The times of pandemic have taught us one thing (something we knew but never really bothered as much) and that is how critical it is to regularly monitor one's vitals. From a "30-second-hold-your-breath" to "smart pulse-oxymeters", everyone is doing whatever they can, based on the access to tools and resources one has.
Well, believe it or not but in the cyber-world "pandemics" happen all the time. Most of us never get to know of them because we are kept protected by a gamut of products and services our respective organizations have invested in to keep our devices and networks safe. And yet breaches are not unusual.
With remote working transitions, the COVID times have pushed us further from these security layers. Sure, once we get connected to the corporate networks, there is a level of security that gets enforced but the surface on which we are connected through our home/private wi-fi to the secure network has increased. The amount of emails we are reading when not connected on secure networks have gone up. The amount of web we browse when not connected to enterprise security has gone up. With the device often being shared by a family member for school work (as schools are running online), checking travel restrictions in different parts of the country or maybe for streaming Netflix, all of this has opened up a much larger surface of attack for our devices, the same devices that are also used for our professional work and which get connected to main network without any rules of a mandatory quarantine because there is no equivalent mechanism of regular monitoring to see if the 'temperature was high' or 'oxygen levels were low'.

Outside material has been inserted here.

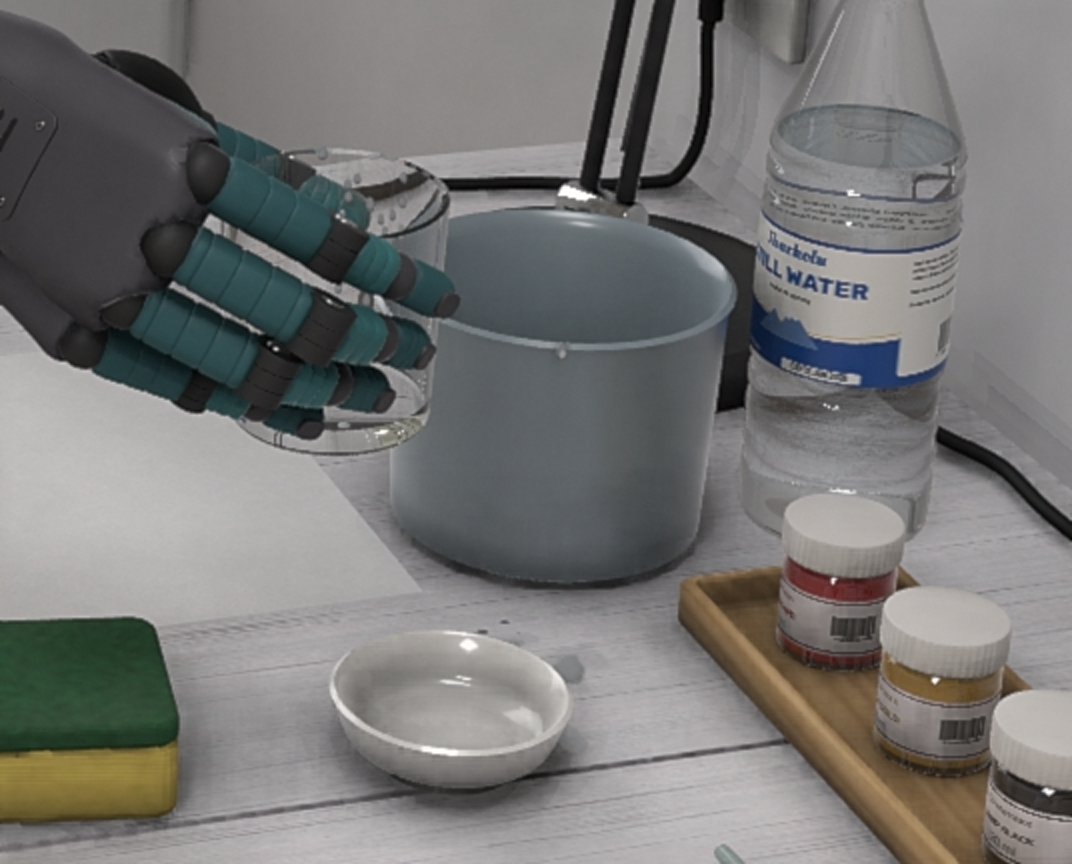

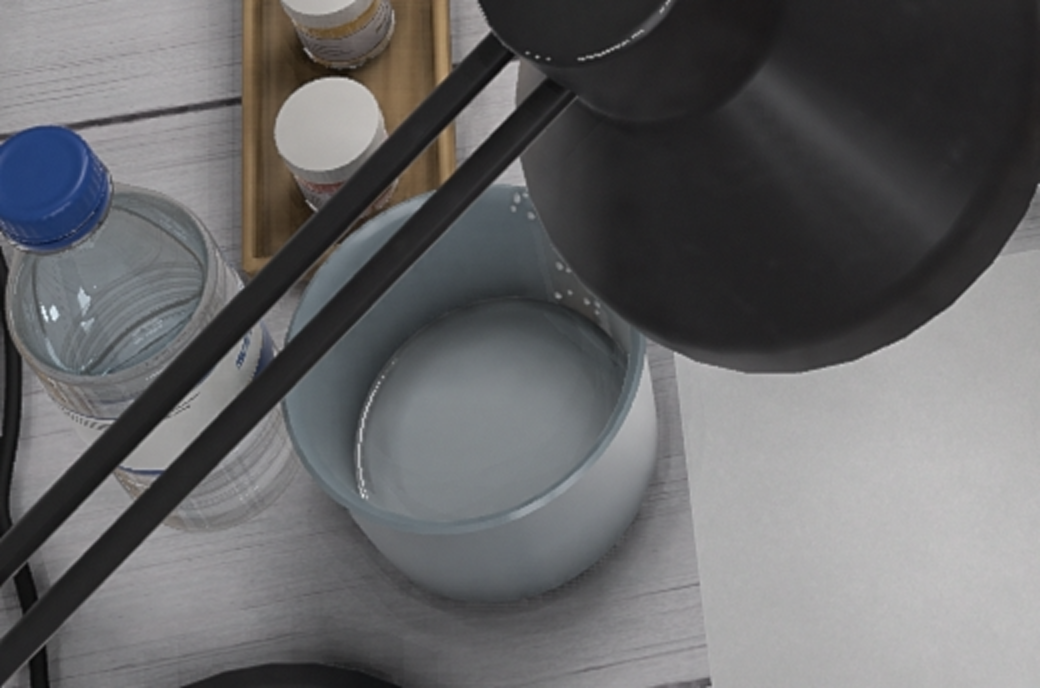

The rise in the cyber attacks in the times of Covid, therefore, does not come as a surprise. At EclecticIQ, we have published the information about such attacks on a weekly basis.
Monotoring Tool PolyMon
Now we are announcing our monitoring tool, "PolyMon". PolyLogyx Monitoring Agent (PolyMon) is a Windows software that leverages the osquery tool and the PolyLogyx Extension to osquery, to provide a view into detailed information about process creations, network connections, file system changes, security critical event logs and many other activities on the system. In simpler terms, it is a tool that will help you monitor the vitals of your system. So for example if there is an EclecticIQ that says that we are witnessing a rise in "RDP brute force attacks", which take place by scanning the internet for RDP port 3389, you could simply fire up the PolyMon tool, navigate to "Socket Events" [that captures all the interesting socket connections on your device] and search to see if: port 3389 is open on your system and if there was a connection made on it.
Not only EclecticIQ but most threat intelligence companies that publish their advisories which contain the TTPs and IoC (e.g file hashes, process names, registry entries, so on and so forth) for the recent most discovered breaches, can now be easily searched for in your computer to come to a conclusion if the system witnessed any kind of breach, or even an attempt.
Attackers often can go after other devices at your home e.g. your router and serve all kinds of unwanted content by manipulating your DNS settings. With PolyMon, you can actually check if the DNS resolutions on your device is happening correctly or not. Simply navigate to "DNS Response Events" tab which shows the URL and what IP address did it resolve to. Then by making use of any 3rd party service (e.g whois) you can make a deduction if the URLs are getting resolved to the right IPs or not.
The software can also be optionally provisioned with a free VirusTotal (link to VirusTotal) API and that will allow it to fetch the reputation of the files created or modified on your system, essentially giving you a personal EDR tool.
Windows operating system by itself generates a series of logs in its event log. And while it has a nice user interface to it (called Event Viewer), searching logs of importance out of it can be problem of 'needle in the haystack'. PolyMon simplifies the job for you again. SANS Institute has published a list of event logs that should regularly monitored as security critical events. With one click on PolyMon you could get all those logs fetched right away from the vast ocean of event logs.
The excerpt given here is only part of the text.